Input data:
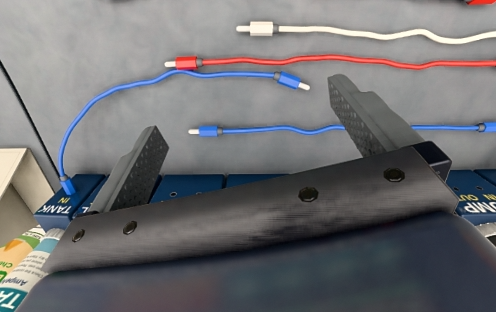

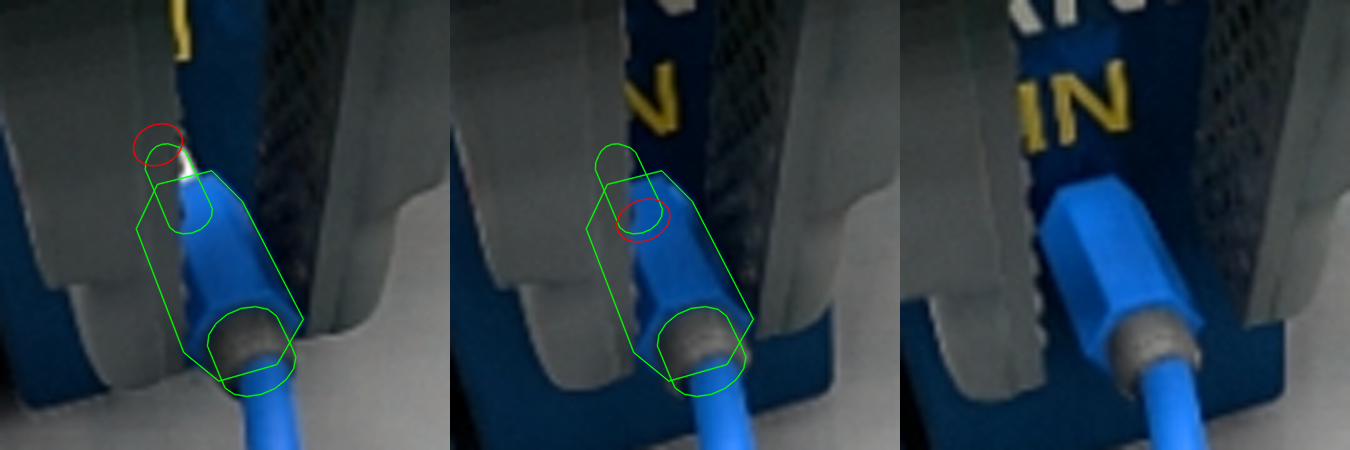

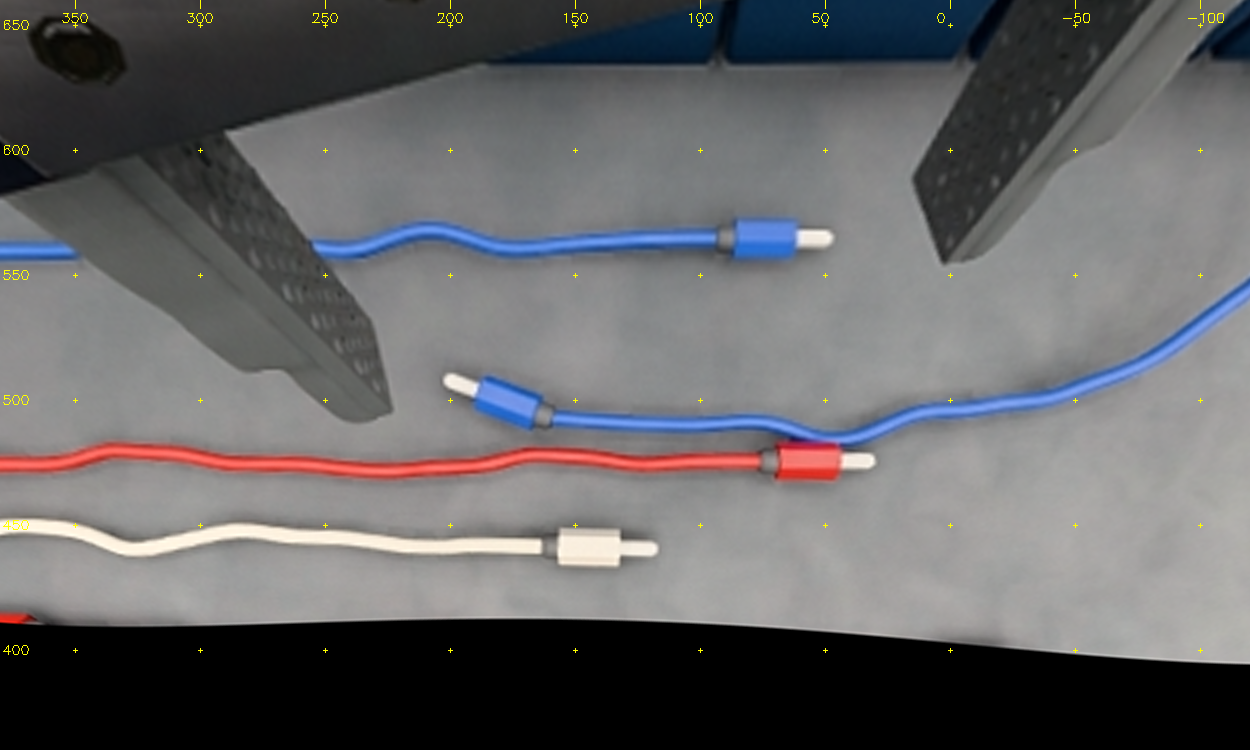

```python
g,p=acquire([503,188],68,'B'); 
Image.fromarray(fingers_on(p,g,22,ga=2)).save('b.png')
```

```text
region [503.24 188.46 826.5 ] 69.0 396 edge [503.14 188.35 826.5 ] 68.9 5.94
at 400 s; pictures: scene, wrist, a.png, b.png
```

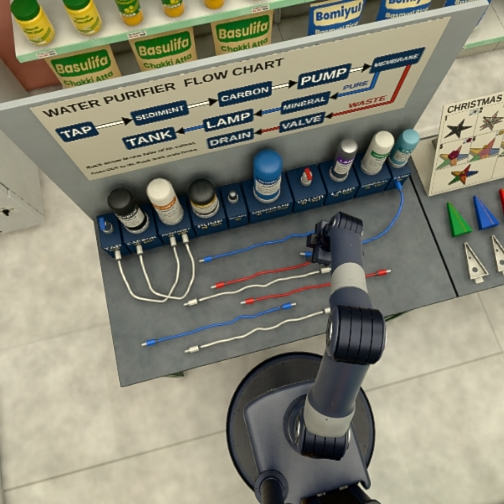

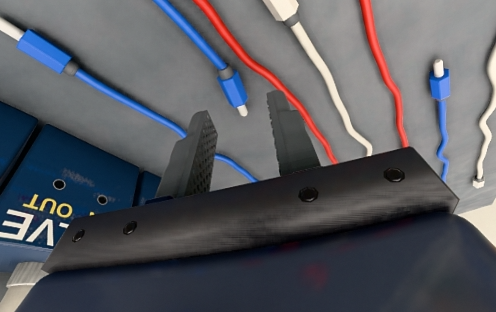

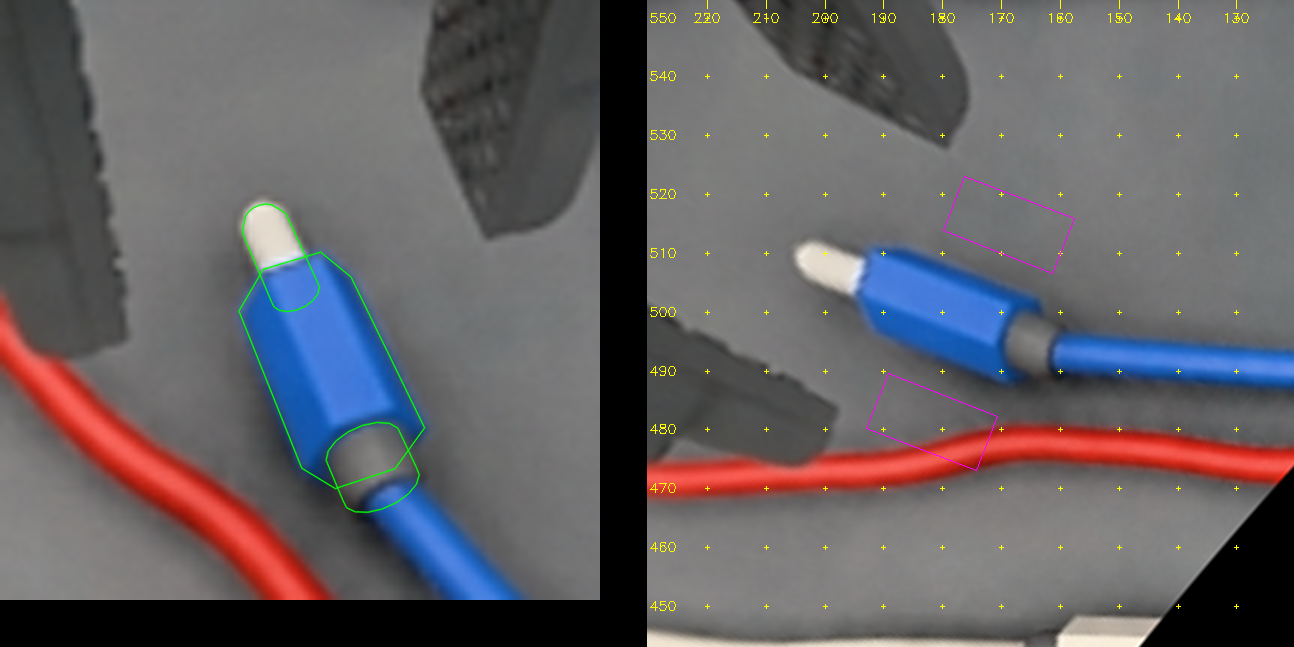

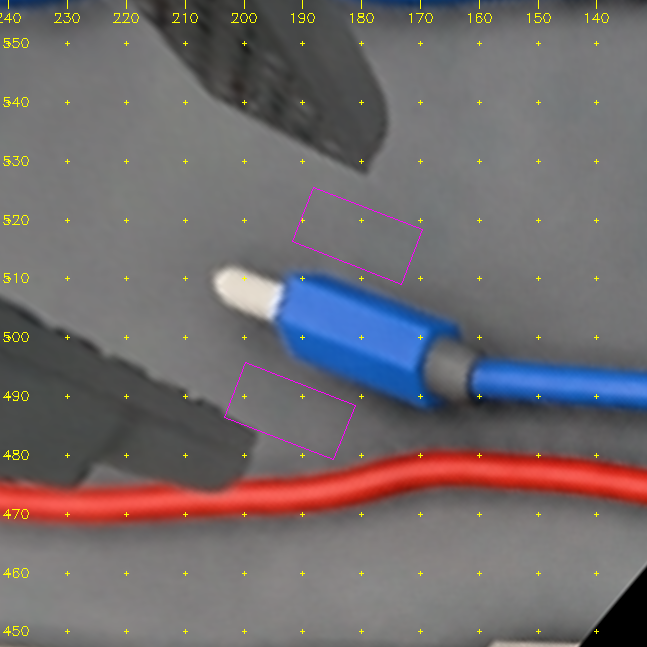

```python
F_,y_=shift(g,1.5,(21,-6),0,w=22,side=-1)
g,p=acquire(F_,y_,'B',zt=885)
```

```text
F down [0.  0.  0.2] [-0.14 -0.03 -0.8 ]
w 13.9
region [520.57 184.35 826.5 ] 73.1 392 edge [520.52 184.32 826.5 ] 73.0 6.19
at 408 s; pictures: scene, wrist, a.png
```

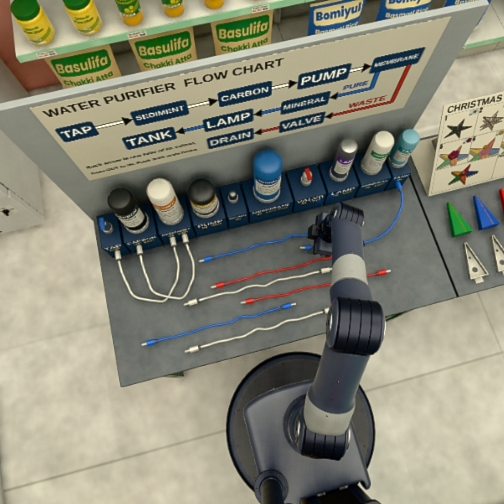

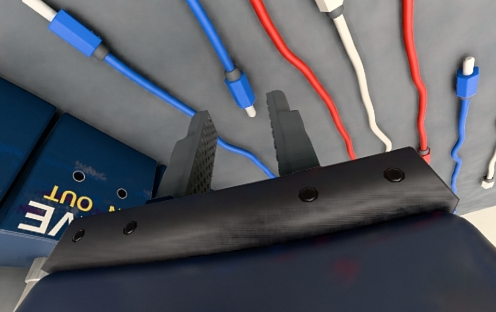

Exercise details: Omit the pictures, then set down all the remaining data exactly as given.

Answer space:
```python
g,p=acquire([503,188],68,'B'); 
Image.fromarray(fingers_on(p,g,22,ga=2)).save('b.png')
```

```text
region [503.24 188.46 826.5 ] 69.0 396 edge [503.14 188.35 826.5 ] 68.9 5.94
at 400 s; pictures: scene, wrist, a.png, b.png
```





```python
F_,y_=shift(g,1.5,(21,-6),0,w=22,side=-1)
g,p=acquire(F_,y_,'B',zt=885)
```

```text
F down [0.  0.  0.2] [-0.14 -0.03 -0.8 ]
w 13.9
region [520.57 184.35 826.5 ] 73.1 392 edge [520.52 184.32 826.5 ] 73.0 6.19
at 408 s; pictures: scene, wrist, a.png
```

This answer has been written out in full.